The WACA will still host Test cricket but from next year the big three drawcards of India, South Africa and England will play Australia at the new 60,000-capacity Perth Stadium, which lies just across the Swan River within sight of the old ground.
Australia captain Steve Smith, speaking on the eve of the third Ashes Test, said: “It’s been a pretty special ground for a long period of time and we’ve always liked playing here. It’ll be nice to end things on a really good note for us here.”
If the new stadium represents progress, it will miss key components of what makes the WACA so special. The pitch at this venue has been derided as relatively slow and flat over the past few years after once being regarded as the fastest and bounciest in the world.
Although the Perth Stadium, which hosts its first international during England’s ODI series against Australia next month, will try and recreate ‘typical’ WACA surfaces, the fact it will have drop-in pitches means they will never truly be the same.
The other unique feature of the WACA – the Fremantle Doctor – will also be absent from Perth Stadium, namely because the famous westerly breeze that provides relief from the heat and assistance to seam bowlers will be unable to penetrate the bowl that is the new ground.
So, while there will undoubtedly be an upgrade in comfort at the new stadium, there will also be a distinct loss of character.
Walking around the WACA on day one, it was impossible to dismiss what a great place this is to watch cricket. Flanked by two grass banks on either side of the pitch, are the hotch-potch collection of stands – the Inverarity, Prindiville and Lillee-Marsh.
Shade here is a luxury afforded to the few, not the many. But as people busily apply the free industrial-strength sunscreen to protect themselves from the blazing heat, make their way around the concourse that encircles the whole venue or simply watch the cricket, there is a buzz and a background din that is unique to the WACA.
The smell too – suntan lotion, beer, burgers and heat coming off concrete – is also unlike any other venue in the world.
Despite the fact cricket has been played here since 1890 – the first pitch laid by an English gardener named William Henry Wise – Perth is actually a relatively new international venue.
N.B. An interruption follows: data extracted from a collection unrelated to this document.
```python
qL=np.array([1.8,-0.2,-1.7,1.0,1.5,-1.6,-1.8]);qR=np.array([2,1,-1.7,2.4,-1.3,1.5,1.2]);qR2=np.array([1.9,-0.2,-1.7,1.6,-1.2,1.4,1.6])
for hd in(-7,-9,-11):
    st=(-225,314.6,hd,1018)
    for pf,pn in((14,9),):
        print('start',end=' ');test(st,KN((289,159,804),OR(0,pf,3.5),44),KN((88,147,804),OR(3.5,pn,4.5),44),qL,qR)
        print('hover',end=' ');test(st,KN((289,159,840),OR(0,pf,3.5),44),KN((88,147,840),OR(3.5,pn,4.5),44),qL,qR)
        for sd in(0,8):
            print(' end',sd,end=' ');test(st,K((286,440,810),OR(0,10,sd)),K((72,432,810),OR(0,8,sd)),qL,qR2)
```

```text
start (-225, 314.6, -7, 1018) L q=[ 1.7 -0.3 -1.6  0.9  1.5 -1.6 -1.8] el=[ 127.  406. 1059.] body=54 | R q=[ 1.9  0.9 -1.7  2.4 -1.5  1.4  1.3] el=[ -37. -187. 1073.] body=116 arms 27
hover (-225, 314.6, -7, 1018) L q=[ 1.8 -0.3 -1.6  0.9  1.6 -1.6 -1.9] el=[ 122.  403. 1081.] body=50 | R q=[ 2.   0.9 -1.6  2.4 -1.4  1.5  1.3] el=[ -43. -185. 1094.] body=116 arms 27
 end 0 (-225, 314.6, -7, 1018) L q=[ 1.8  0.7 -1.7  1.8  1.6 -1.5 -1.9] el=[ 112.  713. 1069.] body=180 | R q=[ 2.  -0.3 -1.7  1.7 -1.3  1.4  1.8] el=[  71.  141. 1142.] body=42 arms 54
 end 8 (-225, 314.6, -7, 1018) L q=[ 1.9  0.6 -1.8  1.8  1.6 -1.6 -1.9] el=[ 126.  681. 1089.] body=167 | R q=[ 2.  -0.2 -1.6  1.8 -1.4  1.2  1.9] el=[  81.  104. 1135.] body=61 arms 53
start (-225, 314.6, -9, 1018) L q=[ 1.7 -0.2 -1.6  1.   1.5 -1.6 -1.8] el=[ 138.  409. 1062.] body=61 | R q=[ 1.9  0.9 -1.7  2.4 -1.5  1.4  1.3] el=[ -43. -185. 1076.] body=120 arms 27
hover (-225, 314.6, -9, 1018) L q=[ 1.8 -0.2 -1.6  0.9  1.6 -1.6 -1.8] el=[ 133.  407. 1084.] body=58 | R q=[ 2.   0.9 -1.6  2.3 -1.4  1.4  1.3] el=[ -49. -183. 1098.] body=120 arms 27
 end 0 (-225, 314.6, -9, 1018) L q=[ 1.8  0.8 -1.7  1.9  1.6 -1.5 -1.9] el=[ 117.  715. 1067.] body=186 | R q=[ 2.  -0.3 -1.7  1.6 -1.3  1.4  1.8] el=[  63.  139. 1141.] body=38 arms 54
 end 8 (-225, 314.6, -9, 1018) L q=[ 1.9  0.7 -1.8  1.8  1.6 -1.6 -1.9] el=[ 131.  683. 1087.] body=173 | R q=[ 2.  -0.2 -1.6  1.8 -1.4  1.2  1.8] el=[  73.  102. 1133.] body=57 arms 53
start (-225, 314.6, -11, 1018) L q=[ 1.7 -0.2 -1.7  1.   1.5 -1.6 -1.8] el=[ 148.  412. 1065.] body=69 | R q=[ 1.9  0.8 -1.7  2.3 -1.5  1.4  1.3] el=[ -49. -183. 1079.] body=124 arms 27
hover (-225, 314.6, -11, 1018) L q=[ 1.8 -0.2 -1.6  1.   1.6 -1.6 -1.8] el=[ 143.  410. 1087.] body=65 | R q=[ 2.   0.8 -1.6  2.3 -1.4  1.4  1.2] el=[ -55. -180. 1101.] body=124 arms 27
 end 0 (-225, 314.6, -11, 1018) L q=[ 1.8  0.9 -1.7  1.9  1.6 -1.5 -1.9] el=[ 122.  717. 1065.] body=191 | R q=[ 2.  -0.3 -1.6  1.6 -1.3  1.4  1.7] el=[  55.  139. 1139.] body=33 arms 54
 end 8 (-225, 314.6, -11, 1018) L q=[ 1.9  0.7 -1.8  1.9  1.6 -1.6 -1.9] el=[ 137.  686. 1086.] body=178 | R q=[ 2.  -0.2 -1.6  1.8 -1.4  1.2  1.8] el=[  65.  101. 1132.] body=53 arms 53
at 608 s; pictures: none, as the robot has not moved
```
The first Test here was only played back in 1970, when England were the visitors.
It has changed a lot since then – the last redevelopment coming in 2002 – but as Geoffrey Boycott, who played in that maiden Test recalls, it was an eyesore back then, too.
“It looked like a desert,” he said. “There were no stands, but the pitch was good and quick. The ground itself wasn’t pleasing on the eye.”
Test cricket came so late to Perth chiefly because the logistics of staging a match here before the advent of air travel was simply too challenging. Western Australia has always been out on a limb from the rest of the country.
Yet they are right in step with the global move away from traditional sports venues and towards characterless, identikit stadiums.
It is sad but at least this series has provided people with one last chance to witness Ashes cricket at a proper cricket ground.
The WACA is by no means perfect. But its many imperfections are, in truth, what makes this such a special place.